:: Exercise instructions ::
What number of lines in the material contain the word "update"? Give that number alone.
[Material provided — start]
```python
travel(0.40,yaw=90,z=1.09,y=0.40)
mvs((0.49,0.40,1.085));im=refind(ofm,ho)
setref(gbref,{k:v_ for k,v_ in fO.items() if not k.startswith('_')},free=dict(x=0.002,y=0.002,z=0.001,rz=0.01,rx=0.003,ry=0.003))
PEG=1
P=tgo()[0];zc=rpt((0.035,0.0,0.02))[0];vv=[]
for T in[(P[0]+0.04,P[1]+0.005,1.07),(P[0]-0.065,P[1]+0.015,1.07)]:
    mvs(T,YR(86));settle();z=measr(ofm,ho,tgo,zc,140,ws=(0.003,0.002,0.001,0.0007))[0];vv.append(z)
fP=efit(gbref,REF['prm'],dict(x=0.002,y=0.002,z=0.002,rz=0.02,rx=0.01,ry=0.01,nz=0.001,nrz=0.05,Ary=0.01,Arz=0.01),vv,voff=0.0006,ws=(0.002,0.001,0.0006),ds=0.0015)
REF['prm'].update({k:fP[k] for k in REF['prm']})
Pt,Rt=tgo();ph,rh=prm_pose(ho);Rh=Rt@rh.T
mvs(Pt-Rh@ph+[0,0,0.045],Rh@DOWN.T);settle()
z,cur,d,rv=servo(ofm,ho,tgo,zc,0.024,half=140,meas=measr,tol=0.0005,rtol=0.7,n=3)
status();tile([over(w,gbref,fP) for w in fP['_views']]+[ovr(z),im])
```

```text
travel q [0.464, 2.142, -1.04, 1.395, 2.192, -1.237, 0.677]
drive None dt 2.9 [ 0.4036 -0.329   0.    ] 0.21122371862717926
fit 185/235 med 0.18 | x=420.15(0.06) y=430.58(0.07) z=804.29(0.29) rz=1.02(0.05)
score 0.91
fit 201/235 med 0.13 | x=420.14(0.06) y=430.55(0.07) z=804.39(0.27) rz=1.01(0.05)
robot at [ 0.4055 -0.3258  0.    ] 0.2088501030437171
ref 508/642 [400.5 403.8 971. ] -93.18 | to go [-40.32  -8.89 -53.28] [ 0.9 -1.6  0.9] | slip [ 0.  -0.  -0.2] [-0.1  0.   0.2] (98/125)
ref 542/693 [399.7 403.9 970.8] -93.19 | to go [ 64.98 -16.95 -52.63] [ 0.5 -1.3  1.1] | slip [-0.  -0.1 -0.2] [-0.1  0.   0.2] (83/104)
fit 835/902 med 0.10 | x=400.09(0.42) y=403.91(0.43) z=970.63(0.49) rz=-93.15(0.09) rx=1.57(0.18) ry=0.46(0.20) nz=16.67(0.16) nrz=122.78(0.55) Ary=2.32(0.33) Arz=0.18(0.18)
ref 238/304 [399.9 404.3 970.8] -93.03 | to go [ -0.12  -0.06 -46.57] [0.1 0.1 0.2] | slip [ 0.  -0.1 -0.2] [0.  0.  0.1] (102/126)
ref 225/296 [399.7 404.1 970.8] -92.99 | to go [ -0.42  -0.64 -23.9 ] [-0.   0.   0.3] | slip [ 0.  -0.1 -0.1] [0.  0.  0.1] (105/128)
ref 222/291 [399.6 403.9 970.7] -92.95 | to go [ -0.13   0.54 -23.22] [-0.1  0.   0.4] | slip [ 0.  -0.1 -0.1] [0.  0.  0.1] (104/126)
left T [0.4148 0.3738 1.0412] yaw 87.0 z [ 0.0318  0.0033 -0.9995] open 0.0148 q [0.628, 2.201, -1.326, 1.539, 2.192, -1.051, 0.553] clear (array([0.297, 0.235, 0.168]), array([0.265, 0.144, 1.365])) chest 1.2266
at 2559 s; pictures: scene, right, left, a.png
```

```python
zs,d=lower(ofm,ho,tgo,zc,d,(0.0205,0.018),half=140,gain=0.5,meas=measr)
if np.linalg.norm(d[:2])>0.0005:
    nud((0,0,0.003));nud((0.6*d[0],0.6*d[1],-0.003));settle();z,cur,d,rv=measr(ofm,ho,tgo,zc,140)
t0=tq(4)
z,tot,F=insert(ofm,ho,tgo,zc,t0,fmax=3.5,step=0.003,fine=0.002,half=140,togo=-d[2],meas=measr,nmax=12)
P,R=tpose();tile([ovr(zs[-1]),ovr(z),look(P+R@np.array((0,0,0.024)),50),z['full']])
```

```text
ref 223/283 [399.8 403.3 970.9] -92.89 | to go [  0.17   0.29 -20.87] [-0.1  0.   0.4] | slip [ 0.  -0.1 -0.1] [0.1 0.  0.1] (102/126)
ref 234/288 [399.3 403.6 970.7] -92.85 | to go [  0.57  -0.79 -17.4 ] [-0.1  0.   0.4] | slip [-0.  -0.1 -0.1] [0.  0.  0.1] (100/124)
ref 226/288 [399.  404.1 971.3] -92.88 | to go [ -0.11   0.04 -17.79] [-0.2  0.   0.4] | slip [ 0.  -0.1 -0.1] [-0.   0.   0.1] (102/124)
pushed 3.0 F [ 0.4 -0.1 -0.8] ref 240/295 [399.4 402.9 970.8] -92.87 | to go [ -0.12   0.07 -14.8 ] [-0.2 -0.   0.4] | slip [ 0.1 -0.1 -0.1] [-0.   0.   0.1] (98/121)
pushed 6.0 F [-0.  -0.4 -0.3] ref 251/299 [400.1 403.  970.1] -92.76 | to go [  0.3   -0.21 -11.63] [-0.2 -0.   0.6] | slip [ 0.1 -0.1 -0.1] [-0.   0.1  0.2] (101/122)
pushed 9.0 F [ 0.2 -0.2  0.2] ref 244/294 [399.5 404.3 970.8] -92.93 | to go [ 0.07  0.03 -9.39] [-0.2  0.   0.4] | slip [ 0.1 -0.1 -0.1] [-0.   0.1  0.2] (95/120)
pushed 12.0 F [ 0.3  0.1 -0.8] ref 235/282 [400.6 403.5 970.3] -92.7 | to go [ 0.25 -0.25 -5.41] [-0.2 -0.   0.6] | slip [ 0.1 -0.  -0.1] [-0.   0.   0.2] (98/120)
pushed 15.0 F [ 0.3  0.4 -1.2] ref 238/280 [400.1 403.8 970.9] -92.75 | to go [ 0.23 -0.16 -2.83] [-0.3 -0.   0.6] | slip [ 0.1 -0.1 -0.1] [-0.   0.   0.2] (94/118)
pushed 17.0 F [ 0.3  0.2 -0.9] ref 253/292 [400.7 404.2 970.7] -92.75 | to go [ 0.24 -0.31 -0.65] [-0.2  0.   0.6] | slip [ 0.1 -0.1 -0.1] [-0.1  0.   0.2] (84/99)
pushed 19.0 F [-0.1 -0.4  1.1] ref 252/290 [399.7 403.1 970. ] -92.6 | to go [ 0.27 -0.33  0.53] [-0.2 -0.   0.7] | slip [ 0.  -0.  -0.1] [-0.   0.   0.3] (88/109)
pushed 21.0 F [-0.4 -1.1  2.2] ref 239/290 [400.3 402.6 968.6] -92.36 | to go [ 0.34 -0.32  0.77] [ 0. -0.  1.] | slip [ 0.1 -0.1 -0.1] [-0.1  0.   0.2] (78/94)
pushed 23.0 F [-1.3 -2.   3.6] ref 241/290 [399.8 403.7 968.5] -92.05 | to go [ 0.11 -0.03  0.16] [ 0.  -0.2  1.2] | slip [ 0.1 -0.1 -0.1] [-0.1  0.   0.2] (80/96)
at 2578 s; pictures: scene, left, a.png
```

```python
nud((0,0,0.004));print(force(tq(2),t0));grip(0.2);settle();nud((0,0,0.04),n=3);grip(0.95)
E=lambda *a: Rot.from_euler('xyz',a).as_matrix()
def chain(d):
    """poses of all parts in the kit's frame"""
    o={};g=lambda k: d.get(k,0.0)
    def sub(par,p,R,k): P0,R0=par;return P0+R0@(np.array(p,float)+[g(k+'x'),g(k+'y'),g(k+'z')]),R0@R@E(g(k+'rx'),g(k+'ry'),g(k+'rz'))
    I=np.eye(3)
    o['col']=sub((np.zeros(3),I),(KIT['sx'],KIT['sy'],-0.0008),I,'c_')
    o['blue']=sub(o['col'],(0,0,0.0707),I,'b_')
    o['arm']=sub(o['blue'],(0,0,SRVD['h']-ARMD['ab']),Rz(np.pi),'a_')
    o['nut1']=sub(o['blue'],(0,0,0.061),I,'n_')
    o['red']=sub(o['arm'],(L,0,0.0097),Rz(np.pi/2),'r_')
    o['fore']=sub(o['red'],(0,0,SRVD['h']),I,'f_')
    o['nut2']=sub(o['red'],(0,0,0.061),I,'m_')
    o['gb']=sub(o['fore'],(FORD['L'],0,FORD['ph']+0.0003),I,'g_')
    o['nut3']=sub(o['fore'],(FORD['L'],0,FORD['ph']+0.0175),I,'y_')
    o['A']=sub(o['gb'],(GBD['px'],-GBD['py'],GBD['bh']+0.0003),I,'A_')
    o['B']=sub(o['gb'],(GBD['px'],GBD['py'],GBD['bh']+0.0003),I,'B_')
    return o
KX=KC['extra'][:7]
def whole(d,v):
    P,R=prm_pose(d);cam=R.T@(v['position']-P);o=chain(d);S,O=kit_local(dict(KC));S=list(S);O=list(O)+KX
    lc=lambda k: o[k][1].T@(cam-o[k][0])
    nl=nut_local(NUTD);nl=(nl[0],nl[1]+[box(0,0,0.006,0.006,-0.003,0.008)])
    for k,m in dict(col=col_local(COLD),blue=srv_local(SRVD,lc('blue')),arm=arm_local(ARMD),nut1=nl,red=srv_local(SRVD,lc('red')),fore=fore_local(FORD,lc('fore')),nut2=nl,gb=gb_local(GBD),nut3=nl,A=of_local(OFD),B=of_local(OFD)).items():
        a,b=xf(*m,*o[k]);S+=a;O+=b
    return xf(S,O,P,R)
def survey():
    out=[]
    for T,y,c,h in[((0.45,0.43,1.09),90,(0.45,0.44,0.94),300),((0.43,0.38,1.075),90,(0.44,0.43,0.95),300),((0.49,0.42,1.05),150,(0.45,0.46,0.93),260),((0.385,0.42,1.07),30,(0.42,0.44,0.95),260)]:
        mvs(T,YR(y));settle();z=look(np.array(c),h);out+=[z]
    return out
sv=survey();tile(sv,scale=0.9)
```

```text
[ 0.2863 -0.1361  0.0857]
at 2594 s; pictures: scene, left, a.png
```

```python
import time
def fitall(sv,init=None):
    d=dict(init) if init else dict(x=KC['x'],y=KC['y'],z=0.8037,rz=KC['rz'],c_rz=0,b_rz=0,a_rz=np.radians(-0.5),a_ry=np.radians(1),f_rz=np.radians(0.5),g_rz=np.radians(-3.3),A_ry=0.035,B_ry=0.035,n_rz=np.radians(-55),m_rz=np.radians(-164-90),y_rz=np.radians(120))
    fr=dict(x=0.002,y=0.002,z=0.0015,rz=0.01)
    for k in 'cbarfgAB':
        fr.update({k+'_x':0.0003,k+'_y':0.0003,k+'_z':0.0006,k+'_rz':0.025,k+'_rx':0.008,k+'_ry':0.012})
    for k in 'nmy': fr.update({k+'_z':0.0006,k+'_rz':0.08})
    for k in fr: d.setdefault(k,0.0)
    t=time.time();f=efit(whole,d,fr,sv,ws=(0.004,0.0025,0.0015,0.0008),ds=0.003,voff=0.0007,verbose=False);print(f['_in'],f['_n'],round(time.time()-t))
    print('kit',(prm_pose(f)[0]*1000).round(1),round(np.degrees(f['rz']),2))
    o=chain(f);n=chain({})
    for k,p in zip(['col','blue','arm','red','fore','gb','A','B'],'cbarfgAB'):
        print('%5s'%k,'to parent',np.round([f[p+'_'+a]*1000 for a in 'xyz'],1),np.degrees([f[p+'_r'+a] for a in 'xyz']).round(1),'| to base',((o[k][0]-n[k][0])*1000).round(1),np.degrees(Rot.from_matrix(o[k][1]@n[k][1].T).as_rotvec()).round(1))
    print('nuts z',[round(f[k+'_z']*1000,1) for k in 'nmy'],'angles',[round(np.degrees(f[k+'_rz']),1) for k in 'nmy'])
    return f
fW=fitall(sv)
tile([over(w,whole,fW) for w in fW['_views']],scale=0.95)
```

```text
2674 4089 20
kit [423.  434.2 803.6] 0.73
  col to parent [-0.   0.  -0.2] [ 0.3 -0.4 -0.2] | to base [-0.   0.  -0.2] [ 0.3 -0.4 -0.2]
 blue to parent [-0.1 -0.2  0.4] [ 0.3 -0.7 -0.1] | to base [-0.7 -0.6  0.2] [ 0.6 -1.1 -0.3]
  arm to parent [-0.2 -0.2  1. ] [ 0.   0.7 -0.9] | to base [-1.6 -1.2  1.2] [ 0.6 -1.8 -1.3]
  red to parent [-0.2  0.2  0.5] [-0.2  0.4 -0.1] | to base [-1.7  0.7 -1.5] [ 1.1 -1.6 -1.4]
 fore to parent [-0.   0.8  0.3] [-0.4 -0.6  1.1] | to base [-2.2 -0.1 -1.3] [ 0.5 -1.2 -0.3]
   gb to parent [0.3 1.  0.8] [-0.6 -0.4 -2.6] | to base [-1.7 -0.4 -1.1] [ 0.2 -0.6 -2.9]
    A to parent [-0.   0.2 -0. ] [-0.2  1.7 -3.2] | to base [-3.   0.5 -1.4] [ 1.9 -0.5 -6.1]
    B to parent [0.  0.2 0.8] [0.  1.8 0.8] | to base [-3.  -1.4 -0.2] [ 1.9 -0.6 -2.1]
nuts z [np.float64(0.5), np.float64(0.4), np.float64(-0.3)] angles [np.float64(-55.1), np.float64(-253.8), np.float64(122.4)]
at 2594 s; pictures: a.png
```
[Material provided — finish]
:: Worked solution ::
3